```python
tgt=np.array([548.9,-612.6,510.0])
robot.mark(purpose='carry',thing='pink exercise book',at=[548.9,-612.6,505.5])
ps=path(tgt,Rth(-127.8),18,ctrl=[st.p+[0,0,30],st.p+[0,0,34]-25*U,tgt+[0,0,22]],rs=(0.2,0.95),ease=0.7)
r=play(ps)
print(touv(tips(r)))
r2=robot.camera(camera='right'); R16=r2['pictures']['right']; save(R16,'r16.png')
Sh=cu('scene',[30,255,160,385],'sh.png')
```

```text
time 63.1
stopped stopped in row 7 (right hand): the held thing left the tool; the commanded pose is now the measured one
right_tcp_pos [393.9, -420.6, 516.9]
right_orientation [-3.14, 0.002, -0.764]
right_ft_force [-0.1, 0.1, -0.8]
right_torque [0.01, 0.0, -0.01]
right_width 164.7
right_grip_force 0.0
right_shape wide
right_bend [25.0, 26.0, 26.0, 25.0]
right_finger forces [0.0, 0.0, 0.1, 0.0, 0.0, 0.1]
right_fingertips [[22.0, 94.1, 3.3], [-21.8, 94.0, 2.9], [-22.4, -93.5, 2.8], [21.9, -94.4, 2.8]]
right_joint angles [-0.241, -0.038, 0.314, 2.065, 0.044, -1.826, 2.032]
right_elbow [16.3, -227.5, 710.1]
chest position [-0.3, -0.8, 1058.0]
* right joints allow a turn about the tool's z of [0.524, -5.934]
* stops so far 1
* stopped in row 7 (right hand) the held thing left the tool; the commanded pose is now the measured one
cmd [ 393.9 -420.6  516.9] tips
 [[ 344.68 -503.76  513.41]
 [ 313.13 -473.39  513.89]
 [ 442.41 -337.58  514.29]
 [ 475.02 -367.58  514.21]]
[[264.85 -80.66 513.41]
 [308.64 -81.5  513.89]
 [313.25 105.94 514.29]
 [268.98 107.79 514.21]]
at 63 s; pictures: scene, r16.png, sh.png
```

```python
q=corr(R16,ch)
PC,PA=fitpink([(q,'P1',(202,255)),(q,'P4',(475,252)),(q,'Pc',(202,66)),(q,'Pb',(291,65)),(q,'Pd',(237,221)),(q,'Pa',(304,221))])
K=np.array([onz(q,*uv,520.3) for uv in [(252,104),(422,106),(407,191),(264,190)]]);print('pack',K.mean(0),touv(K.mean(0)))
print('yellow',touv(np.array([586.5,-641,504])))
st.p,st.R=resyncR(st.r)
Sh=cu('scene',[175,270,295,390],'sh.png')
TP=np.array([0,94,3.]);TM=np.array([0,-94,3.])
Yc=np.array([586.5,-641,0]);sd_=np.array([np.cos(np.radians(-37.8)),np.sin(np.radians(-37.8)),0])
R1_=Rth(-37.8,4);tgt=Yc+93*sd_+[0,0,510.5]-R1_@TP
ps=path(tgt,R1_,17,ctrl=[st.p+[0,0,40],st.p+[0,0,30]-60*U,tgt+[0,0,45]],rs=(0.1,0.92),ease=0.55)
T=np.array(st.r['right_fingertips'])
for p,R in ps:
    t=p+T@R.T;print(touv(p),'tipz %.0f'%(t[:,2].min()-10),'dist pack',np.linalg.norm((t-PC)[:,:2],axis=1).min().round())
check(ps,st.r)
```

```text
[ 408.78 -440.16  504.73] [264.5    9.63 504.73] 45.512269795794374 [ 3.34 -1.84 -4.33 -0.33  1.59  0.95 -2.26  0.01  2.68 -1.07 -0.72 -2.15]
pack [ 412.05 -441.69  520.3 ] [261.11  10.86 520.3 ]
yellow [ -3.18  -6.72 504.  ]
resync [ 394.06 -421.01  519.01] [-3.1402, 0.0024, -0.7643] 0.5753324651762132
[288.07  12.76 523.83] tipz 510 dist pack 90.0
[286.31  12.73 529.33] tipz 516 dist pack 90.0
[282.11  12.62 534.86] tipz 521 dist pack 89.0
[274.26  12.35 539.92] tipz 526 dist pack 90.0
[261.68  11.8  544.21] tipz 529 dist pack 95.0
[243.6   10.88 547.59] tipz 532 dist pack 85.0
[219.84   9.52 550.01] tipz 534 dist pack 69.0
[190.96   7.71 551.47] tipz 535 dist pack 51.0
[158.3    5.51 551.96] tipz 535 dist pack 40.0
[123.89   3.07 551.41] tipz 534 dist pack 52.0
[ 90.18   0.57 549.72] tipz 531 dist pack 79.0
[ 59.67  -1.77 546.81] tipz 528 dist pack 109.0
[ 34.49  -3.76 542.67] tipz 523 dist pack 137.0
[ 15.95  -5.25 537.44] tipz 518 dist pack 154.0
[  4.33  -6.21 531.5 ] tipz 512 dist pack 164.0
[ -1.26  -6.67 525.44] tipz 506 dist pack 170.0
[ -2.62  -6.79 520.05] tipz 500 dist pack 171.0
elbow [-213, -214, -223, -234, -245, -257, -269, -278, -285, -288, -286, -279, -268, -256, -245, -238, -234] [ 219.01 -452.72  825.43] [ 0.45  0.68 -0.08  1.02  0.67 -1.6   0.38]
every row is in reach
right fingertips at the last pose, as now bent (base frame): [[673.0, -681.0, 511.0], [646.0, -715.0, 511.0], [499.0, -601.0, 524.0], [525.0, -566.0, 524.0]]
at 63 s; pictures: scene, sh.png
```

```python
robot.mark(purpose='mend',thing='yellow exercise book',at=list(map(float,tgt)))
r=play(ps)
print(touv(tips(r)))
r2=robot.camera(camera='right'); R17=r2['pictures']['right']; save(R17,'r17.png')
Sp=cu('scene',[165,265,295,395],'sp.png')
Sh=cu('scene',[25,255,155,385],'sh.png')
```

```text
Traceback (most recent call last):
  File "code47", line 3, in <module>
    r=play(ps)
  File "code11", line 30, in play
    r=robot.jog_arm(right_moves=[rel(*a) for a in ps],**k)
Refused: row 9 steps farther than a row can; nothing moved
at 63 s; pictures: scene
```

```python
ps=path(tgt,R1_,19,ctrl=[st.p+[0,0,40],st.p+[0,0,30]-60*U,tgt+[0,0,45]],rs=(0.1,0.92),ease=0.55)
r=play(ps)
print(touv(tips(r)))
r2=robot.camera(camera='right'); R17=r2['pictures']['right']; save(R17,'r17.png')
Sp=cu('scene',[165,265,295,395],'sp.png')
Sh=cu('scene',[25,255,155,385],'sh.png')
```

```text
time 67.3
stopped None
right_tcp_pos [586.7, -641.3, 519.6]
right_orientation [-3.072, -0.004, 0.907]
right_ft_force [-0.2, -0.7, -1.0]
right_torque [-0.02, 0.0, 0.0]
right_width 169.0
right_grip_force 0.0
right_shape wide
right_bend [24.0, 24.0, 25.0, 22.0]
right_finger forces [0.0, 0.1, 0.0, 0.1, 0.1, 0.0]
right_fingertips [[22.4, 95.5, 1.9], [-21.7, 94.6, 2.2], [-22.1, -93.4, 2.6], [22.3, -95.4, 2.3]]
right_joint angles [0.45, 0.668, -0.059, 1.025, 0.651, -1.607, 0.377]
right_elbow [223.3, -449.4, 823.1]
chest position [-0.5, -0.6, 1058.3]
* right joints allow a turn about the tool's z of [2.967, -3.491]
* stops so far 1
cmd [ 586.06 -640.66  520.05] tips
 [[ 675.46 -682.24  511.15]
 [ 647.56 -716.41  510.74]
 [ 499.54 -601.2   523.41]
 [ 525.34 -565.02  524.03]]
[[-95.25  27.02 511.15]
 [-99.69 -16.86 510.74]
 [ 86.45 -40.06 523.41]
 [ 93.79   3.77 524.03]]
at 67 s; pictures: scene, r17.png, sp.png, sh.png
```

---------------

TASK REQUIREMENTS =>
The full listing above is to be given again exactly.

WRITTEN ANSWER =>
```python
tgt=np.array([548.9,-612.6,510.0])
robot.mark(purpose='carry',thing='pink exercise book',at=[548.9,-612.6,505.5])
ps=path(tgt,Rth(-127.8),18,ctrl=[st.p+[0,0,30],st.p+[0,0,34]-25*U,tgt+[0,0,22]],rs=(0.2,0.95),ease=0.7)
r=play(ps)
print(touv(tips(r)))
r2=robot.camera(camera='right'); R16=r2['pictures']['right']; save(R16,'r16.png')
Sh=cu('scene',[30,255,160,385],'sh.png')
```

```text
time 63.1
stopped stopped in row 7 (right hand): the held thing left the tool; the commanded pose is now the measured one
right_tcp_pos [393.9, -420.6, 516.9]
right_orientation [-3.14, 0.002, -0.764]
right_ft_force [-0.1, 0.1, -0.8]
right_torque [0.01, 0.0, -0.01]
right_width 164.7
right_grip_force 0.0
right_shape wide
right_bend [25.0, 26.0, 26.0, 25.0]
right_finger forces [0.0, 0.0, 0.1, 0.0, 0.0, 0.1]
right_fingertips [[22.0, 94.1, 3.3], [-21.8, 94.0, 2.9], [-22.4, -93.5, 2.8], [21.9, -94.4, 2.8]]
right_joint angles [-0.241, -0.038, 0.314, 2.065, 0.044, -1.826, 2.032]
right_elbow [16.3, -227.5, 710.1]
chest position [-0.3, -0.8, 1058.0]
* right joints allow a turn about the tool's z of [0.524, -5.934]
* stops so far 1
* stopped in row 7 (right hand) the held thing left the tool; the commanded pose is now the measured one
cmd [ 393.9 -420.6  516.9] tips
 [[ 344.68 -503.76  513.41]
 [ 313.13 -473.39  513.89]
 [ 442.41 -337.58  514.29]
 [ 475.02 -367.58  514.21]]
[[264.85 -80.66 513.41]
 [308.64 -81.5  513.89]
 [313.25 105.94 514.29]
 [268.98 107.79 514.21]]
at 63 s; pictures: scene, r16.png, sh.png
```

```python
q=corr(R16,ch)
PC,PA=fitpink([(q,'P1',(202,255)),(q,'P4',(475,252)),(q,'Pc',(202,66)),(q,'Pb',(291,65)),(q,'Pd',(237,221)),(q,'Pa',(304,221))])
K=np.array([onz(q,*uv,520.3) for uv in [(252,104),(422,106),(407,191),(264,190)]]);print('pack',K.mean(0),touv(K.mean(0)))
print('yellow',touv(np.array([586.5,-641,504])))
st.p,st.R=resyncR(st.r)
Sh=cu('scene',[175,270,295,390],'sh.png')
TP=np.array([0,94,3.]);TM=np.array([0,-94,3.])
Yc=np.array([586.5,-641,0]);sd_=np.array([np.cos(np.radians(-37.8)),np.sin(np.radians(-37.8)),0])
R1_=Rth(-37.8,4);tgt=Yc+93*sd_+[0,0,510.5]-R1_@TP
ps=path(tgt,R1_,17,ctrl=[st.p+[0,0,40],st.p+[0,0,30]-60*U,tgt+[0,0,45]],rs=(0.1,0.92),ease=0.55)
T=np.array(st.r['right_fingertips'])
for p,R in ps:
    t=p+T@R.T;print(touv(p),'tipz %.0f'%(t[:,2].min()-10),'dist pack',np.linalg.norm((t-PC)[:,:2],axis=1).min().round())
check(ps,st.r)
```

```text
[ 408.78 -440.16  504.73] [264.5    9.63 504.73] 45.512269795794374 [ 3.34 -1.84 -4.33 -0.33  1.59  0.95 -2.26  0.01  2.68 -1.07 -0.72 -2.15]
pack [ 412.05 -441.69  520.3 ] [261.11  10.86 520.3 ]
yellow [ -3.18  -6.72 504.  ]
resync [ 394.06 -421.01  519.01] [-3.1402, 0.0024, -0.7643] 0.5753324651762132
[288.07  12.76 523.83] tipz 510 dist pack 90.0
[286.31  12.73 529.33] tipz 516 dist pack 90.0
[282.11  12.62 534.86] tipz 521 dist pack 89.0
[274.26  12.35 539.92] tipz 526 dist pack 90.0
[261.68  11.8  544.21] tipz 529 dist pack 95.0
[243.6   10.88 547.59] tipz 532 dist pack 85.0
[219.84   9.52 550.01] tipz 534 dist pack 69.0
[190.96   7.71 551.47] tipz 535 dist pack 51.0
[158.3    5.51 551.96] tipz 535 dist pack 40.0
[123.89   3.07 551.41] tipz 534 dist pack 52.0
[ 90.18   0.57 549.72] tipz 531 dist pack 79.0
[ 59.67  -1.77 546.81] tipz 528 dist pack 109.0
[ 34.49  -3.76 542.67] tipz 523 dist pack 137.0
[ 15.95  -5.25 537.44] tipz 518 dist pack 154.0
[  4.33  -6.21 531.5 ] tipz 512 dist pack 164.0
[ -1.26  -6.67 525.44] tipz 506 dist pack 170.0
[ -2.62  -6.79 520.05] tipz 500 dist pack 171.0
elbow [-213, -214, -223, -234, -245, -257, -269, -278, -285, -288, -286, -279, -268, -256, -245, -238, -234] [ 219.01 -452.72  825.43] [ 0.45  0.68 -0.08  1.02  0.67 -1.6   0.38]
every row is in reach
right fingertips at the last pose, as now bent (base frame): [[673.0, -681.0, 511.0], [646.0, -715.0, 511.0], [499.0, -601.0, 524.0], [525.0, -566.0, 524.0]]
at 63 s; pictures: scene, sh.png
```

```python
robot.mark(purpose='mend',thing='yellow exercise book',at=list(map(float,tgt)))
r=play(ps)
print(touv(tips(r)))
r2=robot.camera(camera='right'); R17=r2['pictures']['right']; save(R17,'r17.png')
Sp=cu('scene',[165,265,295,395],'sp.png')
Sh=cu('scene',[25,255,155,385],'sh.png')
```

```text
Traceback (most recent call last):
  File "code47", line 3, in <module>
    r=play(ps)
  File "code11", line 30, in play
    r=robot.jog_arm(right_moves=[rel(*a) for a in ps],**k)
Refused: row 9 steps farther than a row can; nothing moved
at 63 s; pictures: scene
```

```python
ps=path(tgt,R1_,19,ctrl=[st.p+[0,0,40],st.p+[0,0,30]-60*U,tgt+[0,0,45]],rs=(0.1,0.92),ease=0.55)
r=play(ps)
print(touv(tips(r)))
r2=robot.camera(camera='right'); R17=r2['pictures']['right']; save(R17,'r17.png')
Sp=cu('scene',[165,265,295,395],'sp.png')
Sh=cu('scene',[25,255,155,385],'sh.png')
```

```text
time 67.3
stopped None
right_tcp_pos [586.7, -641.3, 519.6]
right_orientation [-3.072, -0.004, 0.907]
right_ft_force [-0.2, -0.7, -1.0]
right_torque [-0.02, 0.0, 0.0]
right_width 169.0
right_grip_force 0.0
right_shape wide
right_bend [24.0, 24.0, 25.0, 22.0]
right_finger forces [0.0, 0.1, 0.0, 0.1, 0.1, 0.0]
right_fingertips [[22.4, 95.5, 1.9], [-21.7, 94.6, 2.2], [-22.1, -93.4, 2.6], [22.3, -95.4, 2.3]]
right_joint angles [0.45, 0.668, -0.059, 1.025, 0.651, -1.607, 0.377]
right_elbow [223.3, -449.4, 823.1]
chest position [-0.5, -0.6, 1058.3]
* right joints allow a turn about the tool's z of [2.967, -3.491]
* stops so far 1
cmd [ 586.06 -640.66  520.05] tips
 [[ 675.46 -682.24  511.15]
 [ 647.56 -716.41  510.74]
 [ 499.54 -601.2   523.41]
 [ 525.34 -565.02  524.03]]
[[-95.25  27.02 511.15]
 [-99.69 -16.86 510.74]
 [ 86.45 -40.06 523.41]
 [ 93.79   3.77 524.03]]
at 67 s; pictures: scene, r17.png, sp.png, sh.png
```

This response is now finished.